Sunday, September 27, 2009

Learning from Family & Death

My last post was July 29th and I apologize to those who have been waiting for the 8 weeks for another. In a way, I have been on sabbatical doing research on our subject; free educational resources. I think there are lessons in my experience over the last 8 weeks that parents and educators can. I know there is the lesson of faith, hope and love and the resilience of the human spirit.

Over the last two months I have experienced one of the most effective free learning experiences of my life, that of giving time, energy and support to a family member. On July 27th a member of my family had a long feared seizure that marked the beginning of her body's systems succumbing to a malignant brain tumor. She had bravely fought this tumor for an unbelievable 3-1/2 years, but finally ran out of treatment options in April.

From that point, for some of us life became a waiting game. For her, there were several months free of doctor's appointments and the nausea from chemo therapy, several months of having the opportunity to evaluate her life, say good-byes and to feel almost normal again. After the seizure, each day brought the loss of function, until on her 62nd birthday, she was bed bound, partially paralyzed, unable to swallow or speak, but able to communicate love with her eyes and the squeeze of a hand, just hours before she passed.

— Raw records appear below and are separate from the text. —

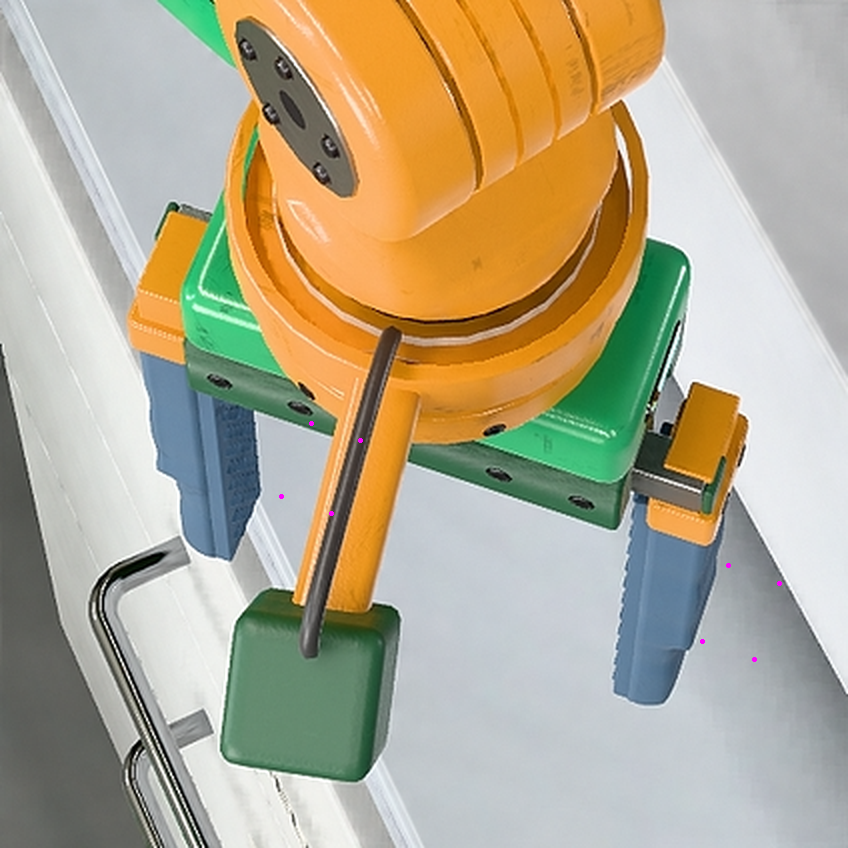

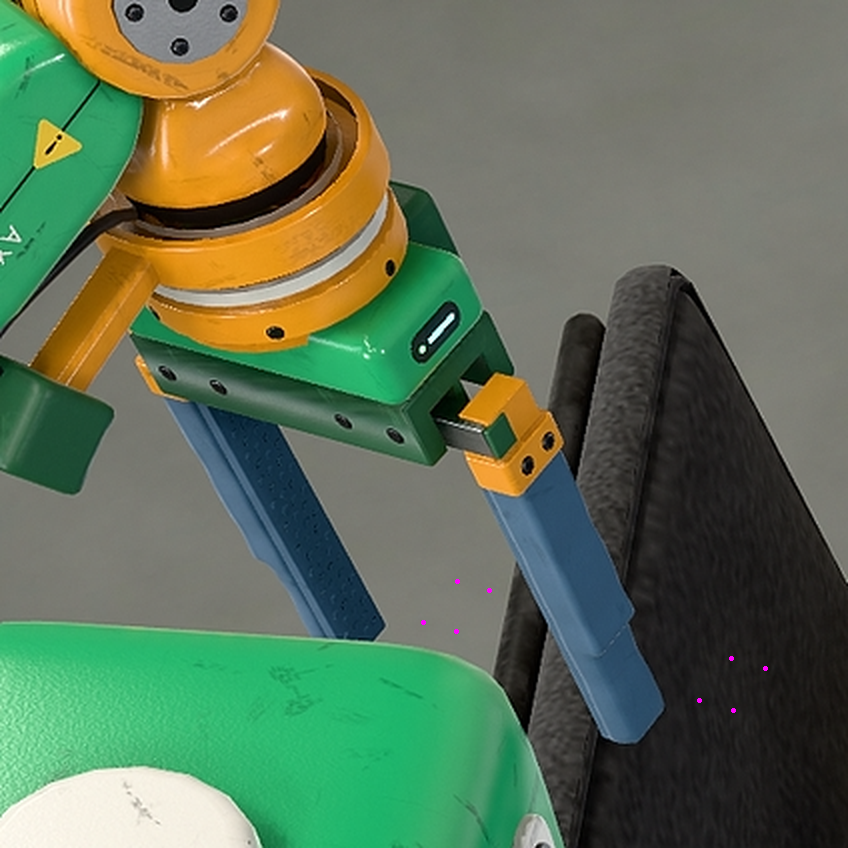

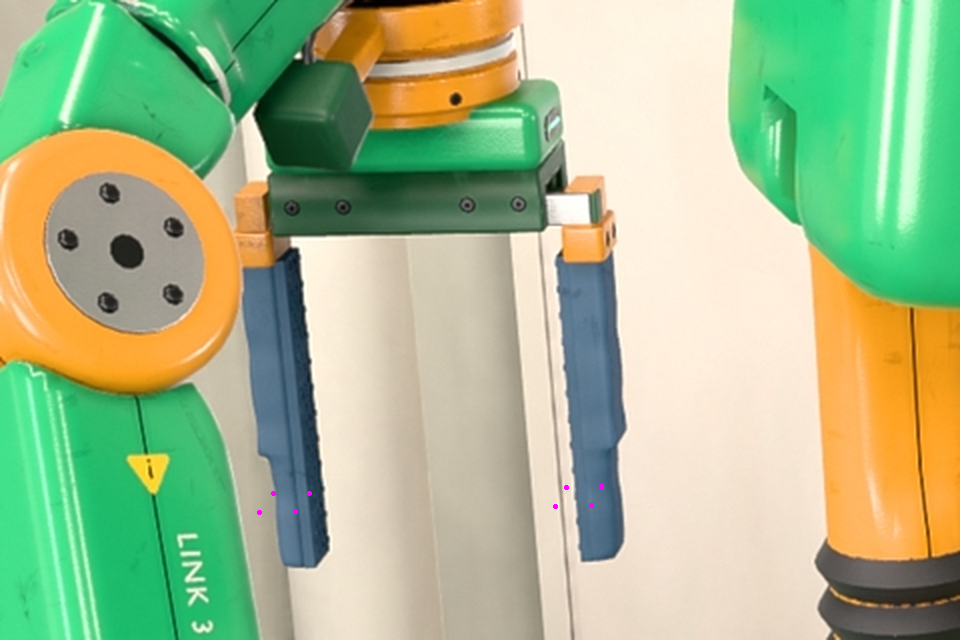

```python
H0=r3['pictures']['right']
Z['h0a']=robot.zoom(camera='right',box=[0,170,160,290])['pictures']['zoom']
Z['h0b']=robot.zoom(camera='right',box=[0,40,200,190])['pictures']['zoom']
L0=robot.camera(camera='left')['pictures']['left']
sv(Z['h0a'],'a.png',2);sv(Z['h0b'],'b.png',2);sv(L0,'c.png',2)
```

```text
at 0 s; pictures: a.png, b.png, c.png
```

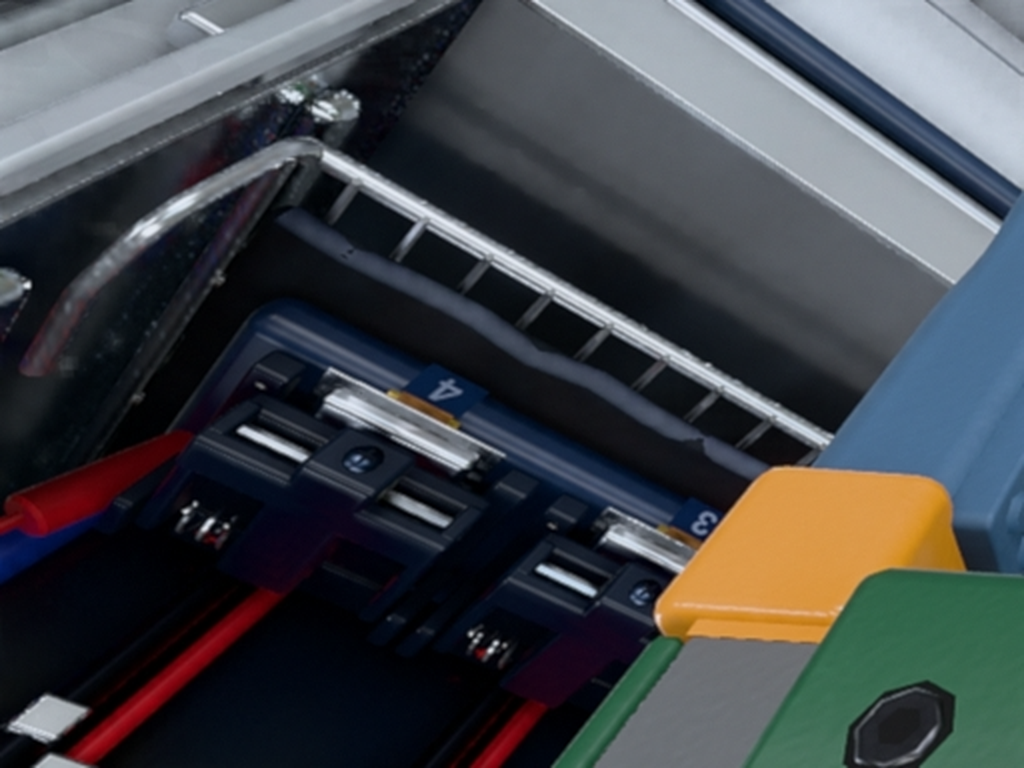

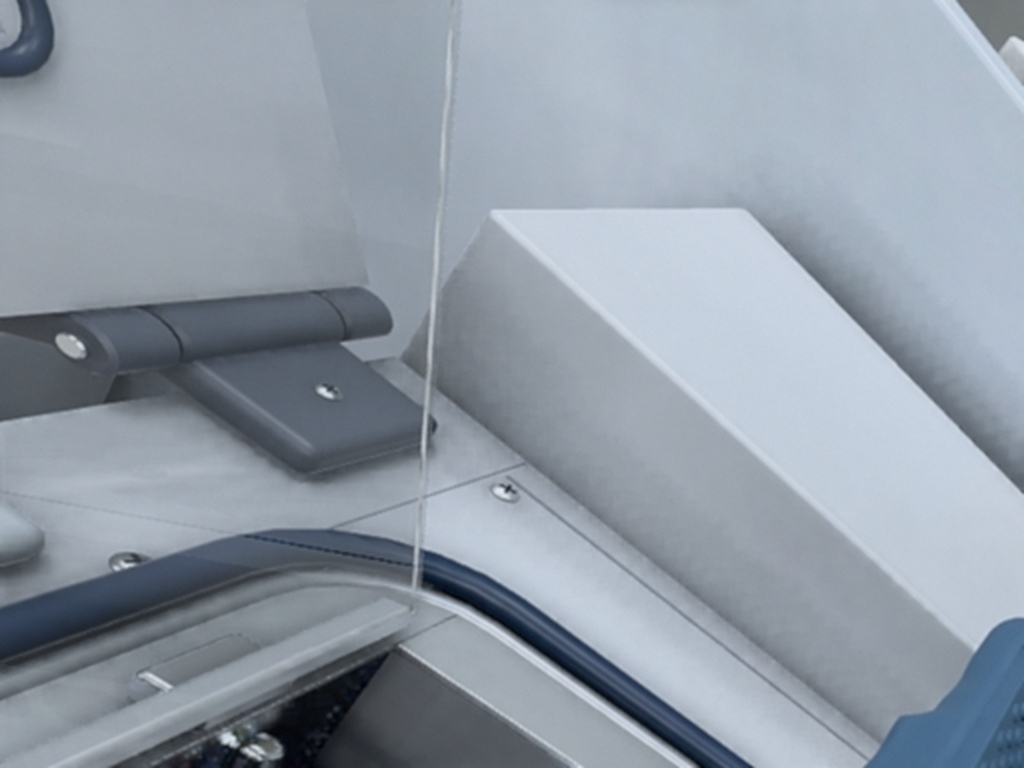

I moved into her home and for eight weeks with her husband and the help of their local hospice organization, became her caregiver. It is not the first time I have helped someone through the final months or weeks of life to their death. I have been a hospice volunteer for 20 years helping people I did not really know and their families through this experience. I was also the primary caregiver for my mother for several years.

Through each of these experiences, my admiration for the human spirit has been renewed. I've always found the individual who is facing death to be generous in spirit, more concerned for those around them than for themselves, courageous. With this death, my loved one passing so young, there was an opportunity for questioning and bitterness, impatience with those around her, lack of care for others; but none of that was ever presented. In the last days, when she could no longer communicate at all verbally, when she could only communicate through her eyes and a squeeze of weakened fingers, she still showed love and concern and incredible courage.

There were many moments of enlightenment for me at her bedside. Throughout the eight weeks, I saw many examples of her courage, faith and generosity. It will take me awhile to process them all. What I do know is that though I was afraid, I felt compelled to be her caregiver. My heart told me, I should volunteer. As a result I learned many things from her in the journey to her death. I know these are lessons I will understand as time passes and that I will use the rest of my life. However, the one lesson that I recognize now, an old lesson, free to all of us, is "follow your heart."